Nuestras comunidades son mucho más receptivas a nuestros planteos, se multiplicaron con fuerza las experiencias concretas de organización para producir y acceder a alimentos sanos a precios justos, y tanta lucha ha logrado mover algunos engranajes en los distintos poderes del Estado y en distintos niveles.

La nueva administración nacional ha tenido una serie de gestos importantes de cara a los planteos que sostuvimos históricamente, y se espera su traducción en hechos concretos: en diciembre pasado el Foro Agrario les ha presentado los 21 puntos a los ministros entrantes. Se realizaron presentaciones en más de 10 provincias profundizando propuestas desde las particularidades territoriales y productivas.

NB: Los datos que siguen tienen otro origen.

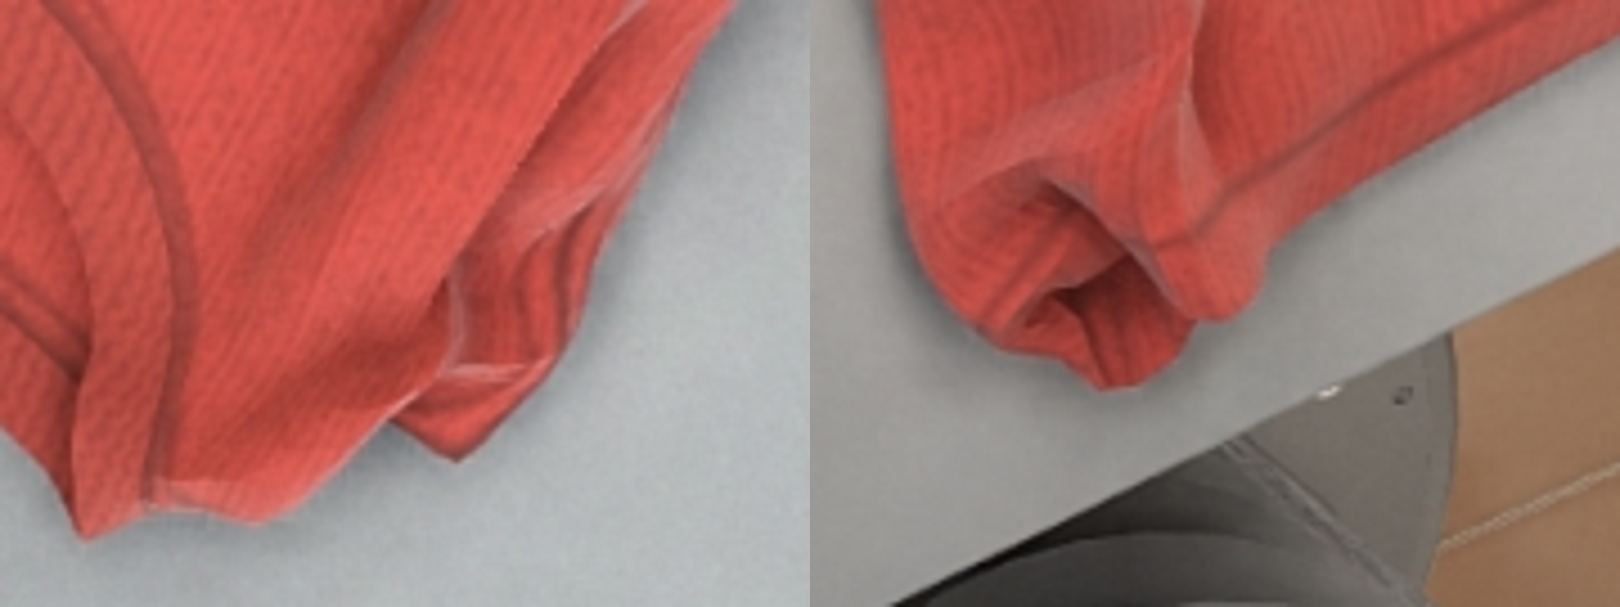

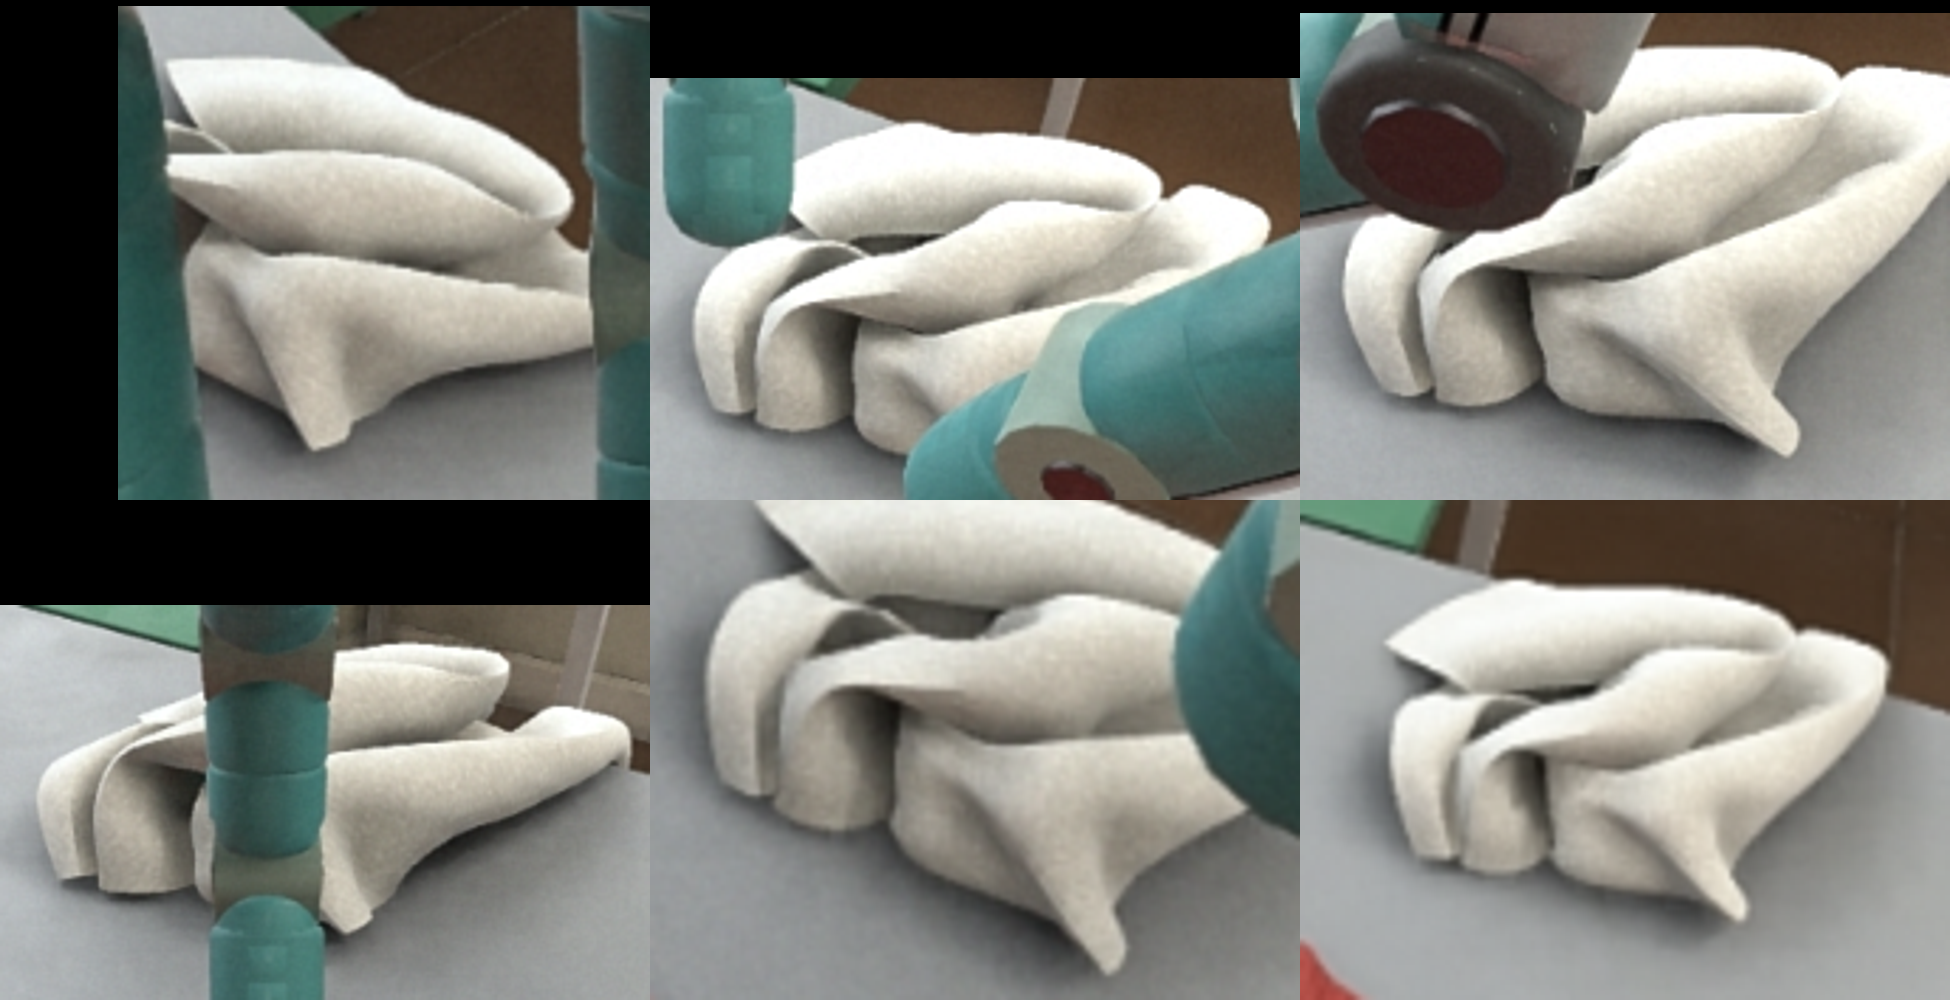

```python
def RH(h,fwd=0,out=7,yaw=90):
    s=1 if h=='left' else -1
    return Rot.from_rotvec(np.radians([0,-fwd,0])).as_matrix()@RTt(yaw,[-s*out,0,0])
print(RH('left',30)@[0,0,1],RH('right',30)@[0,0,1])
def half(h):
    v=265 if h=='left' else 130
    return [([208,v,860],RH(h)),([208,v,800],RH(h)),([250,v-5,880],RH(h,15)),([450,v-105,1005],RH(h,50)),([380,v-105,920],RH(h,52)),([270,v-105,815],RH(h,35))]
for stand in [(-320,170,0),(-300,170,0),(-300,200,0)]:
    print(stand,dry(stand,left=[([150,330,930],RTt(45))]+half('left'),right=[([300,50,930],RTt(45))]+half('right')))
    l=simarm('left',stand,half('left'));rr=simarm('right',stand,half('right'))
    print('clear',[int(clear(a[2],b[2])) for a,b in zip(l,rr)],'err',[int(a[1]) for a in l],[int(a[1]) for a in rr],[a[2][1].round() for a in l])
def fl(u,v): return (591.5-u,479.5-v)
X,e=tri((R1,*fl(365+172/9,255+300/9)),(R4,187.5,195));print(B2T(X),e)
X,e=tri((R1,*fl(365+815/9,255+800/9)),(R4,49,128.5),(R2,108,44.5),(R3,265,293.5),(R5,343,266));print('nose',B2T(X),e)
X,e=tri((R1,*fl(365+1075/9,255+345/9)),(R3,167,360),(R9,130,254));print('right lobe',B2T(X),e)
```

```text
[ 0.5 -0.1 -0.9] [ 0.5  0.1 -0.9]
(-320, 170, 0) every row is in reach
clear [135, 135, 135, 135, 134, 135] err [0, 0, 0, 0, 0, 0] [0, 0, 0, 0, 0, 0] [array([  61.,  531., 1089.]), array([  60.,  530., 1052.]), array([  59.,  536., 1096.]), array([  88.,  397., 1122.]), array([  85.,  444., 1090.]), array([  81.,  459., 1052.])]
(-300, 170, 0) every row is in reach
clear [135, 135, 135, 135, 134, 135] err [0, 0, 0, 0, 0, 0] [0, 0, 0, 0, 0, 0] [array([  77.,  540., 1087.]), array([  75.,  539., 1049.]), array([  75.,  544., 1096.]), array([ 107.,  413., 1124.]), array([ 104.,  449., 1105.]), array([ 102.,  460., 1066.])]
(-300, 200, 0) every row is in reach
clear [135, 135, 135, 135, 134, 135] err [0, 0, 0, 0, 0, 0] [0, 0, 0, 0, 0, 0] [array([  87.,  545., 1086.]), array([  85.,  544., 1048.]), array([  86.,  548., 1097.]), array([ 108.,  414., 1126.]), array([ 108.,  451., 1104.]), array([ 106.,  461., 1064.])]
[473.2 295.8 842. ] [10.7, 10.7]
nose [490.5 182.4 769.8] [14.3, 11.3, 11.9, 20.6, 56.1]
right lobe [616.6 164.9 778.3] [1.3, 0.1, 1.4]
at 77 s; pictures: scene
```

En muchas de ellas hay debates concretos alrededor de distintos aspectos del modelo agropecuario, y sectores de la política que durante mucho tiempo fueron refractarios empiezan a parar la oreja.

Desde estas páginas venimos abordando esta complejidad en curso, pero no queríamos dejar pasar esta fecha para celebrarla; proponernos una mirada retrospectiva que nos permita balancear el camino y afrontar los desafíos por venir. Sostener con fuerza las posiciones; ganar la calle, tener la audacia de hacerlo, y buscar aliados, quizá sea lo que subrayamos con más énfasis porque aún en el contexto más oscuro, fue la clave para abrir horizontes nuevos.